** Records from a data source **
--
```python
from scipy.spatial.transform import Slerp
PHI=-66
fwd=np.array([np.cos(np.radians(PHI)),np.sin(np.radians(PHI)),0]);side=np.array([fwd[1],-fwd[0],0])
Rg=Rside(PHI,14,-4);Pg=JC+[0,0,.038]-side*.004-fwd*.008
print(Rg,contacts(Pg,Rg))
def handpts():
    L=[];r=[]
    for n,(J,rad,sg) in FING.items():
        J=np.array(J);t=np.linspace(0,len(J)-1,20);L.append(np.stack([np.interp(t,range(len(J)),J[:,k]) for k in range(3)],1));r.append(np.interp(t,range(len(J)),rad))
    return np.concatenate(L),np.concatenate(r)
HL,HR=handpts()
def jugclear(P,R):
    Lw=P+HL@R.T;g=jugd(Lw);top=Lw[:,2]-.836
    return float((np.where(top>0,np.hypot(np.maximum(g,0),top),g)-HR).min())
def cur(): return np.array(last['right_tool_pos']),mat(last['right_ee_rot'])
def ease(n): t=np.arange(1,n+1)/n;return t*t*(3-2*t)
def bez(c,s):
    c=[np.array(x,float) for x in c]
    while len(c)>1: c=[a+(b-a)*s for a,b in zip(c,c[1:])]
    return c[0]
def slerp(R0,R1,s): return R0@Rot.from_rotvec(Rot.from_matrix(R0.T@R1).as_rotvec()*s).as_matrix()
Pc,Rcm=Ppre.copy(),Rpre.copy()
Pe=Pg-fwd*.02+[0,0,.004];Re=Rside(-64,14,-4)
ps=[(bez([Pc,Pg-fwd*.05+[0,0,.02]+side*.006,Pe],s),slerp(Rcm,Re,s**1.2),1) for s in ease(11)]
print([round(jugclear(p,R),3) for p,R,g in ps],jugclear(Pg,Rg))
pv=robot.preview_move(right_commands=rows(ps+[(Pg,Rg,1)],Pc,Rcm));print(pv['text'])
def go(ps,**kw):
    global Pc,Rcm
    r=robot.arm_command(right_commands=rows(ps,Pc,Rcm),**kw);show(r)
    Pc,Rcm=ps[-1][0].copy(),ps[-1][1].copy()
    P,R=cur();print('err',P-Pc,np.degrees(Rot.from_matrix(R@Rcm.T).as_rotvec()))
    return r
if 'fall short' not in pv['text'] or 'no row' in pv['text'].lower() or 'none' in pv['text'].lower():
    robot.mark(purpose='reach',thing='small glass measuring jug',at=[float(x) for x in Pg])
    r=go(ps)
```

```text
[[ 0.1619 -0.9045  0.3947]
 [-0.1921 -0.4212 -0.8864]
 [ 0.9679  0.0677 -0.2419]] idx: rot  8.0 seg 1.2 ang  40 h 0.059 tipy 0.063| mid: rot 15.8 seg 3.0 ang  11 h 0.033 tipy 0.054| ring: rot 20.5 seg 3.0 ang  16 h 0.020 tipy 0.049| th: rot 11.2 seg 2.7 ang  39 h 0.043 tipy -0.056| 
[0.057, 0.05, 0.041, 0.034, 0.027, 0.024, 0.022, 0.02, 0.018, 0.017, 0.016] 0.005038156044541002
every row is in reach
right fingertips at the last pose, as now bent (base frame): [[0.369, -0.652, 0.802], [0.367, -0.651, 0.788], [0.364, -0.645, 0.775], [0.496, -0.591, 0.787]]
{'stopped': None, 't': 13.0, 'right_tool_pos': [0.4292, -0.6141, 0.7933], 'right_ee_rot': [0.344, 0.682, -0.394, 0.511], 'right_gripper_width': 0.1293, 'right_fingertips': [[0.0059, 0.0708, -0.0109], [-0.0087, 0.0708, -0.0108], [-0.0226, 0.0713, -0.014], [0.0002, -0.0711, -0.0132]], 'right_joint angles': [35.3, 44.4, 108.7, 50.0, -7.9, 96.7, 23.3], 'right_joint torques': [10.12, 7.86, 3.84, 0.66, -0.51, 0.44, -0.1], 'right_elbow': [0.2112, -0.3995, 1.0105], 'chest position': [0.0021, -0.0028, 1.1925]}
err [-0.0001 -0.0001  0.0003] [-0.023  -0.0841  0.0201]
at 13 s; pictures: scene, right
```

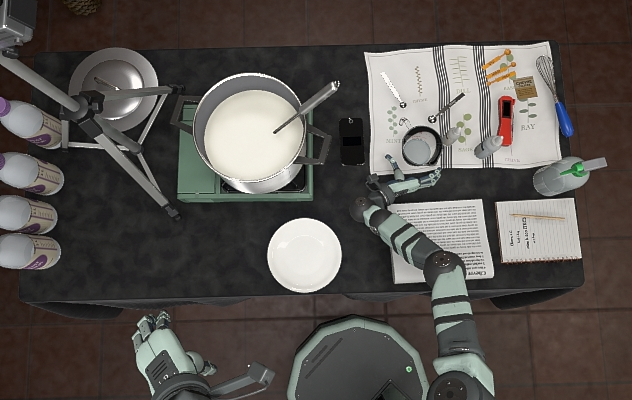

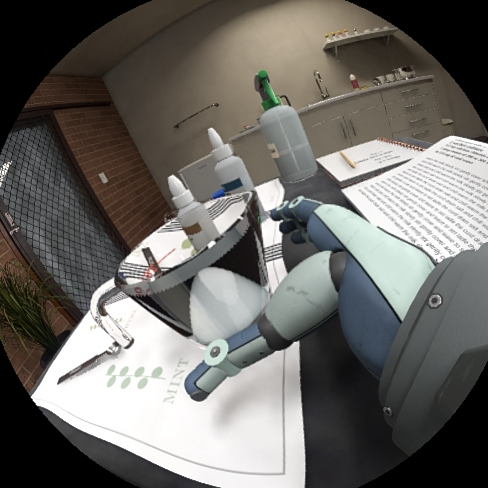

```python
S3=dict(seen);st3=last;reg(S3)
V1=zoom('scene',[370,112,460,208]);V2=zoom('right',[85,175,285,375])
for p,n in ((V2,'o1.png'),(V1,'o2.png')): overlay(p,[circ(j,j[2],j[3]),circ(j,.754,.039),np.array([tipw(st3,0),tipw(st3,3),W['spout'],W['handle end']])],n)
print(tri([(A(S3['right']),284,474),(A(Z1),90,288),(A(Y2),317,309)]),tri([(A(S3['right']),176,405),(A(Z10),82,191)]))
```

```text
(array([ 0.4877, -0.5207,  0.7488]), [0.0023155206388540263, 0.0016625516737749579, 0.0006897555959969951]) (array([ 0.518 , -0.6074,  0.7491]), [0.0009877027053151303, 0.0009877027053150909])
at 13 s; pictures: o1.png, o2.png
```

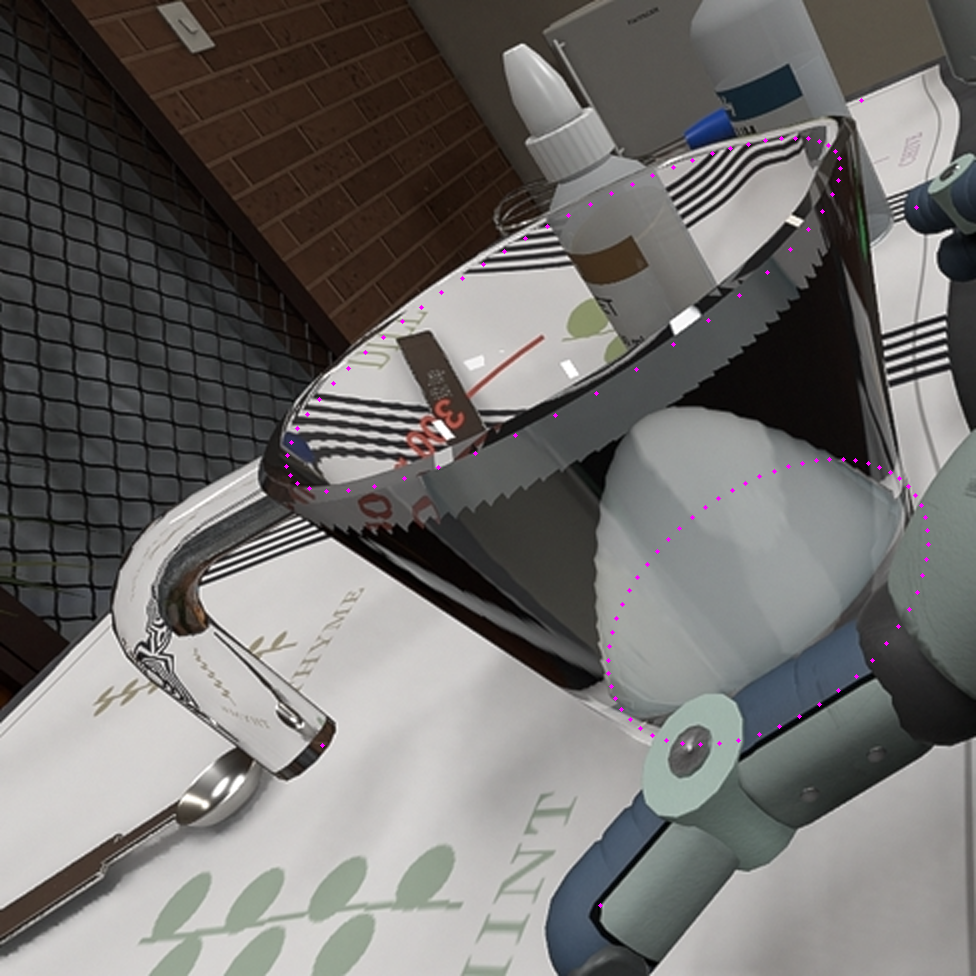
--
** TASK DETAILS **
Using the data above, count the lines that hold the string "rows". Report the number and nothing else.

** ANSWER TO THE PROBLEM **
2